Published in The History of Parliament: the House of Commons 1754-1790, ed. L. Namier, J. Brooke., 1964
Available from Boydell and Brewer

Constituency

Dates

14 Feb. 1769 - 1774
24 Apr. 1775 - 1780
1780 - 1784
1784 - 1790

Family and Education

b. 19 Apr. 1721, 2nd s. of Humphrey Ambler, barrister, of Stubbings by his w. Ann Breame. educ. M. Temple 1736, called 1742; L. Inn 1757, bencher 1758; K.C. 1761. m. Anne, da. of Nicholas Paxton, solicitor to the Treasury, s.p.

Offices Held

Solicitor-gen. to the Queen 1771-82; attorney-gen. to the Queen 1782- d.

Biography

Ambler seems to have had an interest at Bramber. It is not clear when or how he acquired it, but on Oct. 1767 Newcastle wrote to Lord Winterton:1 ‘I have been informed that the Marquess of Granby has bought all the Windsor votes in Bramber, of Mr. Ambler; and that my Lord Granby is to ... bring in Mr. Ambler for Bramber at the next election.’ Ambler and Thomas Thoroton, Granby’s two candidates, were defeated but returned on petition. Unlike the rest of the Rutland group who in 1770 went into opposition, Ambler voted with the court throughout this Parliament except on Grenville’s Election Act, 25 Feb. 1774, when he voted in opposition. He made several speeches on different subjects, usually of a legal character.

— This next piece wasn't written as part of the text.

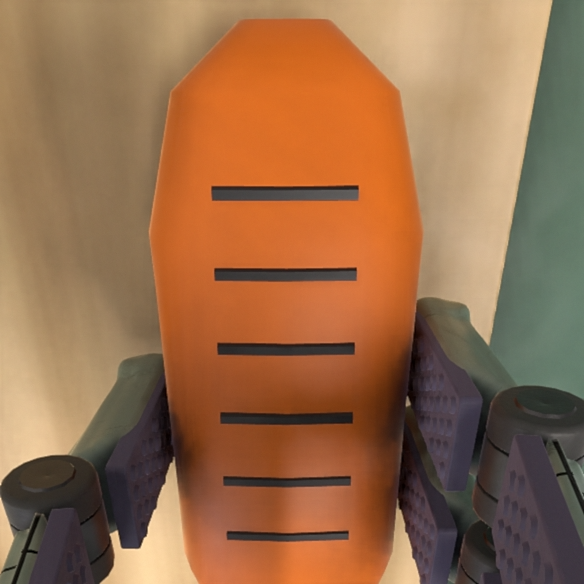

In 1774 Ambler was deprived of his seat at Bramber by a compromise restricting the Rutland family to one seat which was left to Thoroton, though John Baker in his diary (25 Apr.) calls Ambler a ‘favourite’ of Rutland. No other seat was found for him, but in 1775 he was returned for Newtown after Harcourt Powell had vacated his seat and conveyed his interest to Sir Richard Worsley. Ambler again consistently supported Administration, and in 1780 the English Chronicle wrote that he was ‘one of the heaviest and most steady of Lord North’s phalanx, known by the nickname of Tully Ambler, an ironical title which he does not owe to his abilities’.

At the 1780 general election Ambler was returned unopposed on the Duke of Newcastle’s interest at Boroughbridge. His name does not appear in any of the lists on the important divisions between December 1781 and March 1782, and he did not vote on Shelburne’s peace preliminaries, 18 Feb. 1783. He is reported to have spoken only twice during this Parliament: in favour of retaining the Act for regulating marriages, 15 June 1781, and against the custom house reform bill, 21 May 1783.

On 23 Mar. 1784 William Pitt wrote to the Duke of Rutland: ‘The Duke of Newcastle will positively not bring in Ambler; but we will certainly take care of him in the manner you wish.’2 And Ambler was returned for Saltash on the Administration interest. His attendance seems again to have been irregular—his only reported vote was with Administration on the Regency, 16 Dec. 1788. No speech of his in this Parliament is known.

In 1790 he published Reports on Cases in Chancery, 1737-83. He died 28 Feb. 1794.

Ref Volumes: 1754-1790

Author: Mary M. Drummond

Notes

  • 1. Add. 32985, f. 345.
  • 2. Corresp. between Charles, Duke of Rutland and Wm. Pitt , 10.